SPECTRAL ANALYSIS AND K-SPINE DECOMPOSITION OF INHOMOGENEOUS BRANCHING BROWNIAN MOTIONS. GENEALOGIES IN FULLY PUSHED FRONTS
成果类型:
Article
署名作者:
Schertzer, Emmanuel; Tourniaire, Julie
署名单位:
University of Vienna; Universite Marie et Louis Pasteur; Centre National de la Recherche Scientifique (CNRS); CNRS - National Institute for Mathematical Sciences (INSMI)
刊物名称:
ANNALS OF PROBABILITY
ISSN/ISSBN:
0091-1798
DOI:
10.1214/24-AOP1736
发表日期:
2025
页码:
1382-1433
关键词:
stochastic methods
coalescent
摘要:
We consider a system of particles performing a one-dimensional dyadic branching Brownian motion with space-dependent branching rate, negative drift-mu and killed upon reaching 0. More precisely, the particles branch at rate r(x) = (1 + W (x))/2, where W is a compactly supported and nonnegative smooth function and the drift mu is chosen in such a way that the system is critical in some sense.

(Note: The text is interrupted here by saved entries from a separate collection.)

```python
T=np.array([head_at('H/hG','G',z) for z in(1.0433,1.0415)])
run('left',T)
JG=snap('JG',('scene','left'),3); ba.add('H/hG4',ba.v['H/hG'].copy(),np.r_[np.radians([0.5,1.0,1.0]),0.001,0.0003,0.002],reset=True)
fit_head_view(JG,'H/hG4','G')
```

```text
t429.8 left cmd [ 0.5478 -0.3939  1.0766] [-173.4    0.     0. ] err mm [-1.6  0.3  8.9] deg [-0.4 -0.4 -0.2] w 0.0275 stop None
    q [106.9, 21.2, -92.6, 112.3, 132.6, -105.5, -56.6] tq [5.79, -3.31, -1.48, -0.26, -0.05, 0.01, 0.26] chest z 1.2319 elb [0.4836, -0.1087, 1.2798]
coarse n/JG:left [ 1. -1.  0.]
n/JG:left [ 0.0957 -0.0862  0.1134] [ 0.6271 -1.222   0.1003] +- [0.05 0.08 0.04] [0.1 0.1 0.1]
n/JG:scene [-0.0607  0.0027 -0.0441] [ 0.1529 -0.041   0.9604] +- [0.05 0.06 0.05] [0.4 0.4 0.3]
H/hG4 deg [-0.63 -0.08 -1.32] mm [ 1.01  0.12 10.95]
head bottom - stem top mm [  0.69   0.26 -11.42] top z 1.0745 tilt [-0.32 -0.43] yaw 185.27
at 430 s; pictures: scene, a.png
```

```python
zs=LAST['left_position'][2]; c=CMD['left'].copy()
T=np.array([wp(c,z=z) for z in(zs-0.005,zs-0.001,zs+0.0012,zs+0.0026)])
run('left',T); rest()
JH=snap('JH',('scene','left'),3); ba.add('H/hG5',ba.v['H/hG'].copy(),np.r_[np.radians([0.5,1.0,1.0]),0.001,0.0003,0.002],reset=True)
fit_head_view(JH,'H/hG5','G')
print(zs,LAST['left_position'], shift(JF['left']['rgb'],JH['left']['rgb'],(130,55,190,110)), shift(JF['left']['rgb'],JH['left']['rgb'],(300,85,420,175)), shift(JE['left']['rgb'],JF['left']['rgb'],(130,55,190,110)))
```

This particle system can be seen as an analytically tractable model for fluctuating fronts, describing the internal mechanisms driving the invasion of a habitat by a cooperating population. Recent studies from Birzu, Hallatschek and Korolev suggest the existence of three classes of fluctuating fronts: pulled, semipushed and fully pushed fronts. Here, we focus on the fully pushed regime. We establish a Yaglom law for this branching process and prove that the genealogy of the particles converges to a Brownian Coalescent Point Process using a method of moments. In practice, the genealogy of the BBM is seen as a random marked metric measure space and we use spinal decomposition to prove its convergence in the Gromov-weak topology. We also carry out the spectral decomposition of a differential operator related to the BBM to determine the invariant measure of the spine as well as its mixing time.